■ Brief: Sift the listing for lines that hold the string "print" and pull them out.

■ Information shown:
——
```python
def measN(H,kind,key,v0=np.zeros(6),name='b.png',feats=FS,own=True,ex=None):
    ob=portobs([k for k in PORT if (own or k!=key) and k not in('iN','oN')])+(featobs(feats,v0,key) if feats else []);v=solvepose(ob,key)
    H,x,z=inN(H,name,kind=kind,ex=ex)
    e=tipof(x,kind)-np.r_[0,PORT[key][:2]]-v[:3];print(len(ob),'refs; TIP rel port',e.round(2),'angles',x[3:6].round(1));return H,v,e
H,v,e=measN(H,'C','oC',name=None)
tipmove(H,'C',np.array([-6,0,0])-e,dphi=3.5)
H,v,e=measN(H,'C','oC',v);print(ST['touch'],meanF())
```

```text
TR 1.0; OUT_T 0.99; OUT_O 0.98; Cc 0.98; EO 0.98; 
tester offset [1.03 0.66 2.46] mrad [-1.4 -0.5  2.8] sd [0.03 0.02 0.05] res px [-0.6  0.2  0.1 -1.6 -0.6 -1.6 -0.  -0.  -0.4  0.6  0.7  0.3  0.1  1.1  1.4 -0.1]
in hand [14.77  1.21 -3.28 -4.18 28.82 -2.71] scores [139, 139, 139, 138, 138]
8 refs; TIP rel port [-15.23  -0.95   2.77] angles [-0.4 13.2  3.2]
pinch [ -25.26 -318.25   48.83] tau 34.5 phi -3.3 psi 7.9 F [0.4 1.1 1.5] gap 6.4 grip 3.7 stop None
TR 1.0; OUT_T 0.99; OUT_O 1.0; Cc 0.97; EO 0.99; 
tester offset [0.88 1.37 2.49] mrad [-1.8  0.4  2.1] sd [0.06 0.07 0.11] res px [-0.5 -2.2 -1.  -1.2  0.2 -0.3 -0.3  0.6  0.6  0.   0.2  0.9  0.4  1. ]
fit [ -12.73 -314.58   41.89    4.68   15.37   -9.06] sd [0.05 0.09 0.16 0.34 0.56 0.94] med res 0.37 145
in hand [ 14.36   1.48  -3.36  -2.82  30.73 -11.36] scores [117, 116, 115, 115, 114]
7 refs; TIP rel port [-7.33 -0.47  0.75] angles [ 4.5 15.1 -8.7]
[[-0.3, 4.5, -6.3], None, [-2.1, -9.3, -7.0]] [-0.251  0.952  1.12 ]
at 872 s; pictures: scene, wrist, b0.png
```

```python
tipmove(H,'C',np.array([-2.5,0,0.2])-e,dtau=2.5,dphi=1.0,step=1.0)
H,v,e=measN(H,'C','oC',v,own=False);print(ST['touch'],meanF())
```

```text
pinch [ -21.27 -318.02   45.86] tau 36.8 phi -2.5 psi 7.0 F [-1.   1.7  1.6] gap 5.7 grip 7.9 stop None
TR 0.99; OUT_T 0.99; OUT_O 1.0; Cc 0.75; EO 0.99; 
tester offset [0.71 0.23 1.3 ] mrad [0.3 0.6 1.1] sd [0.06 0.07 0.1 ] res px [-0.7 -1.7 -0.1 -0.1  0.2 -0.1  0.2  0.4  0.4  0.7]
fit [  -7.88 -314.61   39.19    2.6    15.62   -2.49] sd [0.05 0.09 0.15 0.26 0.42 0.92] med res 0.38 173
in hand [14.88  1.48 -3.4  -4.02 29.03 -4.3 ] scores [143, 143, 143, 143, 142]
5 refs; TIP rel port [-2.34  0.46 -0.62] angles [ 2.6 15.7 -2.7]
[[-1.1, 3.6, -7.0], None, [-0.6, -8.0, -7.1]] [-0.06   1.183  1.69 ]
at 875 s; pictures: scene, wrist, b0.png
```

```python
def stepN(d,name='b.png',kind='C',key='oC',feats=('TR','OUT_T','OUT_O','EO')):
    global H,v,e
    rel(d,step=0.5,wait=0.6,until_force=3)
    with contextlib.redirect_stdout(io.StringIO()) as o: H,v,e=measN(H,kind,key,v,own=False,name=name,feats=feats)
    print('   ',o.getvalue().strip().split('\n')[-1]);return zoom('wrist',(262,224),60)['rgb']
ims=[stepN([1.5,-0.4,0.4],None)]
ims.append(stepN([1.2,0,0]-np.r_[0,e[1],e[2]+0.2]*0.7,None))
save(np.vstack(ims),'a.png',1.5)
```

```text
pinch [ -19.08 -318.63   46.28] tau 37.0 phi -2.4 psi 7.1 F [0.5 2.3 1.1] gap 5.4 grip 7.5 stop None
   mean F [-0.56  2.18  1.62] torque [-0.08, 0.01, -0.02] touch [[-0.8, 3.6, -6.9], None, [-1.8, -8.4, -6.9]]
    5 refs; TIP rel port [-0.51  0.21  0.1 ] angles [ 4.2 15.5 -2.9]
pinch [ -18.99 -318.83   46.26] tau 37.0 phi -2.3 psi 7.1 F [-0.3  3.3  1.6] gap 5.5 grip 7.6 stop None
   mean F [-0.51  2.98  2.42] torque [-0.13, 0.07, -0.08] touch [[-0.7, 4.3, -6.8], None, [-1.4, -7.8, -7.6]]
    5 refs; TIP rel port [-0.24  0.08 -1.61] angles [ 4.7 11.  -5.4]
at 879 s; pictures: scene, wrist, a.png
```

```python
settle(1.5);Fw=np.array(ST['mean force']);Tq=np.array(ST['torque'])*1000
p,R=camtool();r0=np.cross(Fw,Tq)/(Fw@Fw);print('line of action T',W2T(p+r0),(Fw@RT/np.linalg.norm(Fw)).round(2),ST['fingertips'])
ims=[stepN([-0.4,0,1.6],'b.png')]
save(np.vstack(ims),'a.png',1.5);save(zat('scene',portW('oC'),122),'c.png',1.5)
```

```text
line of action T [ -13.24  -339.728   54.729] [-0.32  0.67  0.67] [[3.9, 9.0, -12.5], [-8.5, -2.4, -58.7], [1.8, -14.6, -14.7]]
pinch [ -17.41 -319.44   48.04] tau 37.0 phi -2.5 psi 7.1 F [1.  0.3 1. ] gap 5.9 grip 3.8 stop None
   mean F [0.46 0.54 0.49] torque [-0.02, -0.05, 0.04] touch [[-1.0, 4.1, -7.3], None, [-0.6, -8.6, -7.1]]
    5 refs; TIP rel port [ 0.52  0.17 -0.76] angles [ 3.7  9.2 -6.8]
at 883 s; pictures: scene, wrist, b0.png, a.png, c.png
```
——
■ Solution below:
    e=tipof(x,kind)-np.r_[0,PORT[key][:2]]-v[:3];print(len(ob),'refs; TIP rel port',e.round(2),'angles',x[3:6].round(1));return H,v,e
H,v,e=measN(H,'C','oC',v);print(ST['touch'],meanF())
H,v,e=measN(H,'C','oC',v,own=False);print(ST['touch'],meanF())
    print('   ',o.getvalue().strip().split('\n')[-1]);return zoom('wrist',(262,224),60)['rgb']
p,R=camtool();r0=np.cross(Fw,Tq)/(Fw@Fw);print('line of action T',W2T(p+r0),(Fw@RT/np.linalg.norm(Fw)).round(2),ST['fingertips'])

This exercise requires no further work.